Gut Ding will Weile haben

Oder: Wie ich dorthin kam, wo ich jetzt bin


| Daniel Schildger, Junior-Berater |


Mir war zu Studienbeginn nicht klar, wohin es mich einmal verschlagen sollte. Überhaupt hatte ich meine Studienfächer (Politologie und Geschichte) hauptsächlich deshalb gewählt, weil mir beides in der Schule lag und sie mir Freude machten. Zu meinem ersten Job in der Verwaltung einer großen Serviceclub-Organisation kam ich durch einen glücklichen Zufall.


Nach dem Bachelor-Abschluss hatte ich nicht das Gefühl, umfassend in meinem Fach ausgebildet zu sein. Folglich begann ich mit dem Master. In meinem Job blieb ich, auch wenn keine Option einer dauerhaften Übernahme in Vollzeit bestand. Zu reizvoll war die Arbeit. Als Ansprechpartner der Mitglieder in den Bereichen Merchandising, Internes und Organisationsstruktur konnte ich bei Fragen aushelfen, bei Projekten unterstützen und bei Problemen mit Rat und Tat zur Seite stehen. Das erschien mir sinnstiftend.
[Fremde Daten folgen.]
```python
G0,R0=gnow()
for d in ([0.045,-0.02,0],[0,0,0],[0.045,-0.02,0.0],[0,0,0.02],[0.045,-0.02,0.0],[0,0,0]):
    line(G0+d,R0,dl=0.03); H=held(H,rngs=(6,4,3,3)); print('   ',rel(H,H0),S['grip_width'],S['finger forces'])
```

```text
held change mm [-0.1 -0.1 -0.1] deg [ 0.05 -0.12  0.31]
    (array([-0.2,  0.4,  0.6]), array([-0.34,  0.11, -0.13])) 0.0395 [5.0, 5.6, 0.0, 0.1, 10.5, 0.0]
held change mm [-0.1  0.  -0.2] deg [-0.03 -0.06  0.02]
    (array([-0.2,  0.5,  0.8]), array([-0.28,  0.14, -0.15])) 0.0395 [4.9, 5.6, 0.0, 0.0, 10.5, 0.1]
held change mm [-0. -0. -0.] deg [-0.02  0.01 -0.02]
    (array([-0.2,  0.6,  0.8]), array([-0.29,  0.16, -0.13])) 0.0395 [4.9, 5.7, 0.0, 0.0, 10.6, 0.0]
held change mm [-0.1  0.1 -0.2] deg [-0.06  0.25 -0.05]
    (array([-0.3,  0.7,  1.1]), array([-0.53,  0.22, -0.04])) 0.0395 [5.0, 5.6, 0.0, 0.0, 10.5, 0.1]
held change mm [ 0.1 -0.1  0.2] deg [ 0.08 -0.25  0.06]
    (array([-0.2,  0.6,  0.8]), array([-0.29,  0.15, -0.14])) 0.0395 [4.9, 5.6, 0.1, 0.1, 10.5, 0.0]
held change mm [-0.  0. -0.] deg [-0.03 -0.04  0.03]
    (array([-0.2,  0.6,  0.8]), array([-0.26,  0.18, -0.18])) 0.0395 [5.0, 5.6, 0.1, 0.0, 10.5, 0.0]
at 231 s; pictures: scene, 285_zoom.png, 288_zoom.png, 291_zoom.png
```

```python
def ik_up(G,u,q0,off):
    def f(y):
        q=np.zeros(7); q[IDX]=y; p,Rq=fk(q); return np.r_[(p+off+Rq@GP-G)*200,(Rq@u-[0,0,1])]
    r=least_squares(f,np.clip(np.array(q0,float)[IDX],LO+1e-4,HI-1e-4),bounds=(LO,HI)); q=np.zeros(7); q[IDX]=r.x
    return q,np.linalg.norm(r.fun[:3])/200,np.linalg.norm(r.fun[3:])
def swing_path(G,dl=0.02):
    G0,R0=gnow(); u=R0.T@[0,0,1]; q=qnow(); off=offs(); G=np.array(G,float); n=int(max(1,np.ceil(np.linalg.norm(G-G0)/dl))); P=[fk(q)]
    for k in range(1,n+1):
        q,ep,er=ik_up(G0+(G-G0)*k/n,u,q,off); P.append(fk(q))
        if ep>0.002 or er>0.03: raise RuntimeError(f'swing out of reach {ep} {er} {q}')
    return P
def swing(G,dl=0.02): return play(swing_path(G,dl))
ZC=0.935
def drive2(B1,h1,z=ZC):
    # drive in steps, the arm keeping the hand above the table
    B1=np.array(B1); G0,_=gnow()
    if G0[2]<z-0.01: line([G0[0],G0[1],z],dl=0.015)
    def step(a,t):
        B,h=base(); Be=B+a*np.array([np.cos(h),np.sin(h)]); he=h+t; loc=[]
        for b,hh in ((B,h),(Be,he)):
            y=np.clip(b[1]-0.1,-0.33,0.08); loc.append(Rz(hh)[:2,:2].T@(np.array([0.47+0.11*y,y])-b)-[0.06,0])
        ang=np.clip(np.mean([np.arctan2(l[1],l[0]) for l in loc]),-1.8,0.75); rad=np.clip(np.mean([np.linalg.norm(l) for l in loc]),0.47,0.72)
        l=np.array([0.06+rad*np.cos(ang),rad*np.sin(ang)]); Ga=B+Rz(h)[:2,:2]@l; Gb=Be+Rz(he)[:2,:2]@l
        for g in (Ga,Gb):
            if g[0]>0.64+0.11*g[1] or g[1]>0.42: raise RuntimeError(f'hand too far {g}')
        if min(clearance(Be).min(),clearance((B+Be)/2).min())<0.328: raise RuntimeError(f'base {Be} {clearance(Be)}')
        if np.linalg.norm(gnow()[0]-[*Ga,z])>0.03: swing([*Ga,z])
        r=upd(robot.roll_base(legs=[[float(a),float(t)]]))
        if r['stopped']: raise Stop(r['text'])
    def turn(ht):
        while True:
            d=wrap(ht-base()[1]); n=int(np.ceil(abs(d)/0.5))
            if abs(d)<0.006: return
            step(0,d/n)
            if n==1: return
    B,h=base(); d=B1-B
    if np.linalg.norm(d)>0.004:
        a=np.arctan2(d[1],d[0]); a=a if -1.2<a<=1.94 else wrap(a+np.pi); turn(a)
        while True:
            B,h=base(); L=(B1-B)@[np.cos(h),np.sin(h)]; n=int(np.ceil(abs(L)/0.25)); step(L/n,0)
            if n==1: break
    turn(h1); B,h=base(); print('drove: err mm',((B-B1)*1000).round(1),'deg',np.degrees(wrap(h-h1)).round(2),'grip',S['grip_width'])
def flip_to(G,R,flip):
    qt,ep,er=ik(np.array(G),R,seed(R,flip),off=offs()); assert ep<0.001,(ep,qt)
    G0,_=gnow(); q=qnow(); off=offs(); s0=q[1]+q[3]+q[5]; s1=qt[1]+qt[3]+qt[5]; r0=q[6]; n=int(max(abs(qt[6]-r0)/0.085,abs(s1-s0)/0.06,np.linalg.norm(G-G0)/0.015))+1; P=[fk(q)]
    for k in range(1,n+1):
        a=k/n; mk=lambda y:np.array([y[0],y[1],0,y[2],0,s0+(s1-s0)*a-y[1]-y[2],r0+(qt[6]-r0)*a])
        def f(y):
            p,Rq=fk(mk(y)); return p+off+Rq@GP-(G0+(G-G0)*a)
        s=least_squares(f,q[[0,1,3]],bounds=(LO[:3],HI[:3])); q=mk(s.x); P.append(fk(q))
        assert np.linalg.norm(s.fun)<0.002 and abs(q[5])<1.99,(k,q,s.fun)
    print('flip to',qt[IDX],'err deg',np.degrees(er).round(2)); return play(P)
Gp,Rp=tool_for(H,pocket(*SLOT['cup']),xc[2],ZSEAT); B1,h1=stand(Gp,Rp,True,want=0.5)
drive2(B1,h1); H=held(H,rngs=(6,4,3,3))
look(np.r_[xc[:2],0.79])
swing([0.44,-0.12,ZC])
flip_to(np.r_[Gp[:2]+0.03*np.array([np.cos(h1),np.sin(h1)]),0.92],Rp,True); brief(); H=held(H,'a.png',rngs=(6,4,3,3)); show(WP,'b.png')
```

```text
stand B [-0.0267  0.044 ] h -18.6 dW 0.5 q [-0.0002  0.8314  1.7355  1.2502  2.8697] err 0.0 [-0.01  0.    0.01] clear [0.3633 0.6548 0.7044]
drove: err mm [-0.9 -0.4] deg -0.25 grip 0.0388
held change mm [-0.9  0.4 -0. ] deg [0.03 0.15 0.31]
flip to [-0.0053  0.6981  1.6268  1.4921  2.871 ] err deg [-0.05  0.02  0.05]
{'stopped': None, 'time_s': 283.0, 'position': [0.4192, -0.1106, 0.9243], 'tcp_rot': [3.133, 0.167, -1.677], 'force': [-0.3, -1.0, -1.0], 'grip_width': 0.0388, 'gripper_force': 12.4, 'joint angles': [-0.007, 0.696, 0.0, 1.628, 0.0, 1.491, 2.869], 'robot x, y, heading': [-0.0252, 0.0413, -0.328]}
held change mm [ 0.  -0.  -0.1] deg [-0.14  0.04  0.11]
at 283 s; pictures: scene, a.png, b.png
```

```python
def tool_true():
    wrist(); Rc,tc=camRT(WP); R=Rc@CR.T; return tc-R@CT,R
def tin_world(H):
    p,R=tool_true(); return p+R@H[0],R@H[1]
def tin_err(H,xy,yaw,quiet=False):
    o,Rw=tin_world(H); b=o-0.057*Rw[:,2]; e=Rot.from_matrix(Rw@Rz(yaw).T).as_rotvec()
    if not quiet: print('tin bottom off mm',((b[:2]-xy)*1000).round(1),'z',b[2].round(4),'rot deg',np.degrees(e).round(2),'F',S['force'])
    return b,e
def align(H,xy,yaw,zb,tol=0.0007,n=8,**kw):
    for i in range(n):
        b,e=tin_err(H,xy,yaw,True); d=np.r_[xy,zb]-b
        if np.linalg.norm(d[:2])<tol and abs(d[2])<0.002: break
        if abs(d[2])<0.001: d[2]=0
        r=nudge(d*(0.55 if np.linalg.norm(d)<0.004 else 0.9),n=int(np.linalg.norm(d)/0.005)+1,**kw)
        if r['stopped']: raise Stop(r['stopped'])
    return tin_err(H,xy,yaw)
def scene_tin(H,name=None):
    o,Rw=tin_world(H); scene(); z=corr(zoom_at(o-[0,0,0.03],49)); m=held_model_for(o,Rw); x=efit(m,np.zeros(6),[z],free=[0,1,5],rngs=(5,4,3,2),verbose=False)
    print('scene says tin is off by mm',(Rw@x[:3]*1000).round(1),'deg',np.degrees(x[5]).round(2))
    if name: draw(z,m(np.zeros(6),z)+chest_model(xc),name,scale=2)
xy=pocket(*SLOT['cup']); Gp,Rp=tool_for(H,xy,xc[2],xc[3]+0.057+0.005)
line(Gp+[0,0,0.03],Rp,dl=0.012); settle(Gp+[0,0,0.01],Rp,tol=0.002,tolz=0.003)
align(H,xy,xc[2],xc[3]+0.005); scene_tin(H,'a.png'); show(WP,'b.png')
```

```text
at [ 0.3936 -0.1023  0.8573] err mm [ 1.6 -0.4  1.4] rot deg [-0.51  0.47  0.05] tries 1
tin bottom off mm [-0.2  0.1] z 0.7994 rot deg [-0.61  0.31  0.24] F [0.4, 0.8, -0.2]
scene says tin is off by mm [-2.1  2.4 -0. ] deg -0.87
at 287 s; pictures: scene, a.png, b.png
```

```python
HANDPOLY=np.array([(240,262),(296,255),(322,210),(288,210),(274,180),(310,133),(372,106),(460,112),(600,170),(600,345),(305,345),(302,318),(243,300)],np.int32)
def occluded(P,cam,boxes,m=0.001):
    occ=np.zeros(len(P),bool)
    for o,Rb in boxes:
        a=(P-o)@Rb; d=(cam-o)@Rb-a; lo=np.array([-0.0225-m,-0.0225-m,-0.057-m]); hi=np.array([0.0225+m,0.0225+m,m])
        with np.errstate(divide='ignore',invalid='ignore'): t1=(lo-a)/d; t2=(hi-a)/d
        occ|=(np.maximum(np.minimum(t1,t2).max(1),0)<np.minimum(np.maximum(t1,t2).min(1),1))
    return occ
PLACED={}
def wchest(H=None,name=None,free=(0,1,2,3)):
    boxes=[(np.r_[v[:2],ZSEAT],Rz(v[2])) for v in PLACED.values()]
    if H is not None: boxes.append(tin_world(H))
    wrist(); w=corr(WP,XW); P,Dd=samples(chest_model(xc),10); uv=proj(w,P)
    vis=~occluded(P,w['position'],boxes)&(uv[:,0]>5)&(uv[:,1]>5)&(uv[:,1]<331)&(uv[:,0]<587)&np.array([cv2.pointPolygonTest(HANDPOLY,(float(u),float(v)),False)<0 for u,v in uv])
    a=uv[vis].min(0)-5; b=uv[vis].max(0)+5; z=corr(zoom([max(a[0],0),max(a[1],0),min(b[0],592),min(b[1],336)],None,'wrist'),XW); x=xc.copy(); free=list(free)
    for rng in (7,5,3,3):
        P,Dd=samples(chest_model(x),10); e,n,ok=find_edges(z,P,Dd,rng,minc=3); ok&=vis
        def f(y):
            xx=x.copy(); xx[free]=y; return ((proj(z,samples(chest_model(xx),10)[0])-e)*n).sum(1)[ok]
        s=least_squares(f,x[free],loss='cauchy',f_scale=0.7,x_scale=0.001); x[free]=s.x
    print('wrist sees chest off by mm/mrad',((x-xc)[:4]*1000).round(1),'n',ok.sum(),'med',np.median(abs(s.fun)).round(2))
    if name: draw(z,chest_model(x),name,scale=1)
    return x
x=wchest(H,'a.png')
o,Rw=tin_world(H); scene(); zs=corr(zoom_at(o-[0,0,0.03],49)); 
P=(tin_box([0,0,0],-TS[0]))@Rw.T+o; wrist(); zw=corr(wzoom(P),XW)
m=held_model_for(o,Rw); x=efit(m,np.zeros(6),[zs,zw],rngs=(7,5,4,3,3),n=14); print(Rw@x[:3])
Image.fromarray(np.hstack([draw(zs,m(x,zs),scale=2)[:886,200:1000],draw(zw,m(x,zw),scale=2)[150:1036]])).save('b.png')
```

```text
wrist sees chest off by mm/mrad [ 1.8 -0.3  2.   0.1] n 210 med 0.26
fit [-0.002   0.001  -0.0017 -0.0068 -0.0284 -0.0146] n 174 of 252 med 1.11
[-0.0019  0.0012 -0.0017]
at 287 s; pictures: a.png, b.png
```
Mit dem Masterabschluss in der Tasche habe ich mir dann einen Job gesucht, in dem ich ebenfalls Ansprechpartner für die Mitglieder einer Organisation war. Dort war ich weniger unterstützend und beratend, dafür aber stark regulierend in Hinsicht auf die einzelnen Mitglieder tätig. Mir fehlten dort genau die Aufgaben, die ich aus dem vorherigen Job kannte und mochte. Nach kurzer Zeit begann ich deshalb, mich nach einer anderen Herausforderung umzusehen. Und wurde, erneut durch einen glücklichen Zufall, auf Rosenberger+Partner aufmerksam.


Jetzt bin ich sieben Wochen hier und wieder in einem Beruf, bei dem sich für mich alles um die Unterstützung unserer Klienten dreht. Schon an meinem zweiten Arbeitstag bei R+P fand ein interner Team-Workshop statt, bei dem ich die Kollegen und die Firma intensiv kennenlernen und eigene Ideen einbringen konnte. Nach drei Wochen das erste Coaching – mit David Laun, der zusammen mit mir als Berater bei Rosenberger+Partner angefangen hat. Das alles gab mir schnell das Gefühl, dass ich schon voll angekommen bin im neuen Job – das ist großartig und macht Lust auf mehr. Und so habe ich, wenigstens in beruflicher Hinsicht, erst einmal keinen Bedarf mehr an glücklichen Zufällen.